UNITED STATES DISTRICT COURT SOUTHERN DISTRICT OF CALIFORNIA
December 19, 2012
BRIAN AND KATHLEEN KENNER,
ERIC HOLDER, IN HIS OFFICIAL CAPACITY AS THE ATTORNEY GENERAL FOR THE UNITED STATES DEPARTMENT OF JUSTICE, ET AL., DEFENDANTS.
The opinion of the court was delivered by: Hon. Michael M. Anello United States District Judge
ORDER GRANTING DEFENDANTS' MOTION TO DISMISS [Doc. No. 4]
Plaintiffs Brian and Kathleen Kenner, proceeding pro se, have filed suit against Defendants Eric Holder, in his official capacity as the United States Attorney General, Tim Geithner, in his official capacity as the Secretary of the United States Treasury, and the United States, alleging the unconstitutionality of two sections of the Internal Revenue Code, the Federal Tort Claims Act, and the doctrine of judicial immunity. Defendants move to dismiss Plaintiffs' claims pursuant to Federal Rule of Civil Procedure 12(b)(1) for lack of subject matter jurisdiction and 12(b)(6) for failure to state a plausible claim for relief. Plaintiffs filed an opposition to the motion, to which Defendants replied. See Doc. Nos. 7, 8. The Court took the motion under submission on the papers and without oral argument pursuant to Civil Local Rule 7.1.d.1. For the reasons set forth below, the Court GRANTS Defendants' motion.

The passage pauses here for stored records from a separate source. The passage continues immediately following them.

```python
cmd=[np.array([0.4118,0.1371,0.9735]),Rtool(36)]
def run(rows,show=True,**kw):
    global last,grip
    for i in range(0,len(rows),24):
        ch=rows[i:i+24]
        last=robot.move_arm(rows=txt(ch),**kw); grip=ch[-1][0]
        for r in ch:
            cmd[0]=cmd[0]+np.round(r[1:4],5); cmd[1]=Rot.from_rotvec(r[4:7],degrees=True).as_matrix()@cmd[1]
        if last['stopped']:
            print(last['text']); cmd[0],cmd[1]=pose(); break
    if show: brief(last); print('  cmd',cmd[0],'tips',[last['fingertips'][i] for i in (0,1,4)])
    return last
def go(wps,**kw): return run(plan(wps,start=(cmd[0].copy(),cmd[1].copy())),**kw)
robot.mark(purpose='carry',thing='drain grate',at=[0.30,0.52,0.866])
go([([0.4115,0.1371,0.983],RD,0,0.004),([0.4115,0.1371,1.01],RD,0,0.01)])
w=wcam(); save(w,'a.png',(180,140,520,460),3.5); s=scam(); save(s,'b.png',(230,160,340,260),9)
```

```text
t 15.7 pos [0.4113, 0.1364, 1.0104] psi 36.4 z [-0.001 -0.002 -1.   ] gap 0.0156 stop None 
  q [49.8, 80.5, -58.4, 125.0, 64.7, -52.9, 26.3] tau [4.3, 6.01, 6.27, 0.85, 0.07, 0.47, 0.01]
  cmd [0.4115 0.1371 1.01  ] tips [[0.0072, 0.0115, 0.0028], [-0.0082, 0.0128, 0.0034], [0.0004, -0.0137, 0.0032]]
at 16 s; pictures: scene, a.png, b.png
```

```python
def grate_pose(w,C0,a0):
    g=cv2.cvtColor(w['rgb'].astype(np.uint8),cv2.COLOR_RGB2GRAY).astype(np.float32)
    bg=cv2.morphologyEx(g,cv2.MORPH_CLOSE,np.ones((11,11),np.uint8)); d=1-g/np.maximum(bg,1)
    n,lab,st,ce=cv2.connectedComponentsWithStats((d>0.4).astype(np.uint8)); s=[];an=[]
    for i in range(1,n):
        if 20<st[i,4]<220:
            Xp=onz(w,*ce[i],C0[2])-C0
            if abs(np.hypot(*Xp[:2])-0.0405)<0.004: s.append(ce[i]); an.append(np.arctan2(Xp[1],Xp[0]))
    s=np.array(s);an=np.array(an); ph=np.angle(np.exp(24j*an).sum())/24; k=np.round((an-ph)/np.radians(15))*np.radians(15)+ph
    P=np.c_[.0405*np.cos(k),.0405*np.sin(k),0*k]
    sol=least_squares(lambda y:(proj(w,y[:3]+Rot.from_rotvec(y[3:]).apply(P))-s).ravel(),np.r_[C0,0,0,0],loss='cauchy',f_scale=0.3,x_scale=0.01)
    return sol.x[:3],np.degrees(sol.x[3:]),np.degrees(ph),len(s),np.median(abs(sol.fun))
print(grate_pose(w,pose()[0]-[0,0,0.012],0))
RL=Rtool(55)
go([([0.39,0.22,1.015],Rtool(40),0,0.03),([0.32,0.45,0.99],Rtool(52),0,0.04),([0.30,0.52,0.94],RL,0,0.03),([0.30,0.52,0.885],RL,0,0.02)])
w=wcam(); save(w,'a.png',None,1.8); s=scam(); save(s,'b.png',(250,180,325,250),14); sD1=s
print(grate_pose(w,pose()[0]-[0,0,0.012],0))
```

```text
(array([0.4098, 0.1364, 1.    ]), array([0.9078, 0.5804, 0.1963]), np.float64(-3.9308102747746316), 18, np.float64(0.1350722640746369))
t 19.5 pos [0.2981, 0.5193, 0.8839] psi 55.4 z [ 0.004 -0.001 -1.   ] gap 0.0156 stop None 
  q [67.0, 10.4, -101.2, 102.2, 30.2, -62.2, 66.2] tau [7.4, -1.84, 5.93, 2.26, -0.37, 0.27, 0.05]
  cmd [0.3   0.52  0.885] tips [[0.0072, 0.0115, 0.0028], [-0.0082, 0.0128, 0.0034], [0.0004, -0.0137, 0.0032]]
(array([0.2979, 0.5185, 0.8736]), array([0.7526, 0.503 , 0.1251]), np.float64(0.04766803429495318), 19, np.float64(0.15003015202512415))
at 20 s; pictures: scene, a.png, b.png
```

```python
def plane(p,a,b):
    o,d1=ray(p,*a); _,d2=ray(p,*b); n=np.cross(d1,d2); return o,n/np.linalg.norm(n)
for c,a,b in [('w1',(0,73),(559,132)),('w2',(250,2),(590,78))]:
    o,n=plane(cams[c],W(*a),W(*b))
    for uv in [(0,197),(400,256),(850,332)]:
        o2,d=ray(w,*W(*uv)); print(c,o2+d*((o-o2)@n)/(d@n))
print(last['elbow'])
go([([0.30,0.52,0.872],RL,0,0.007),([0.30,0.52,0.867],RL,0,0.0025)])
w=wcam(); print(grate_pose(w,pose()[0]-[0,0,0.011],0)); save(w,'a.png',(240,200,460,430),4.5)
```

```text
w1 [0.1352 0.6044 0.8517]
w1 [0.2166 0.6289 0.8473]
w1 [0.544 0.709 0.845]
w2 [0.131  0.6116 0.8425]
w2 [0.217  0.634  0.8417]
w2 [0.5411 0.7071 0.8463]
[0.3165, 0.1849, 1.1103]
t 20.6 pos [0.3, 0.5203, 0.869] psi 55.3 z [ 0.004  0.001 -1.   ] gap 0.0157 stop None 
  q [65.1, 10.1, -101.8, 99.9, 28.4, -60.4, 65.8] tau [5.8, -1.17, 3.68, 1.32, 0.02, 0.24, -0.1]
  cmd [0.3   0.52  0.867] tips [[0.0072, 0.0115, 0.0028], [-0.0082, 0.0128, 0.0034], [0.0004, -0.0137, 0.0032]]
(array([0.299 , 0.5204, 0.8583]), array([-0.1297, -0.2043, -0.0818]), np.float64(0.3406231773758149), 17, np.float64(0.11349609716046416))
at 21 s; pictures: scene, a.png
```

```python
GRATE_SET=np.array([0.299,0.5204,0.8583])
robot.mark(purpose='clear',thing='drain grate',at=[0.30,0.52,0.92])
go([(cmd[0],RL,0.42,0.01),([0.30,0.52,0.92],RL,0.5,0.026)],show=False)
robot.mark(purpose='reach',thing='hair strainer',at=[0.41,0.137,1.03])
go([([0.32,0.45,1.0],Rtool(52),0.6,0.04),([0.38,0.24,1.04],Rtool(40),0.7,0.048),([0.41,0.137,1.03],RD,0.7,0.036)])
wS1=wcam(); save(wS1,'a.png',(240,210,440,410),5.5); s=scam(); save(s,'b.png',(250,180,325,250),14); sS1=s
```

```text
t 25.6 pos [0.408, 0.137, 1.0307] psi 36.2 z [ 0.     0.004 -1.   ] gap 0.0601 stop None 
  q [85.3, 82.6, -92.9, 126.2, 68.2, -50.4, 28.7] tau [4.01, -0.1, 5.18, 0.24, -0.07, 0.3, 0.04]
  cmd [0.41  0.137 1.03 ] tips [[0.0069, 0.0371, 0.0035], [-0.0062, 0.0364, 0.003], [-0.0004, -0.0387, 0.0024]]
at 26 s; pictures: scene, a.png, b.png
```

The underlying facts of this case arise out of Plaintiffs' interactions with the Internal Revenue Service. Claims relating directly to those events have been litigated in prior actions.*fn1
According to Plaintiffs, "Defendants' agents engaged in a 'pattern of racketeering' . . . to confiscate our property during an 'offer in compromise' negotiation with the IRS. Defendants' agents do not possess personal immunity for a pattern of racketeering. The resulting KENNER RICO lawsuit consequently exposed a more substantial veiled benefit presently enjoyed by the federal government: federal employees' freedom from personal consequence for isolated intentional violations of the laws so long as they are committed for the benefit of the government." Complaint ¶ 6.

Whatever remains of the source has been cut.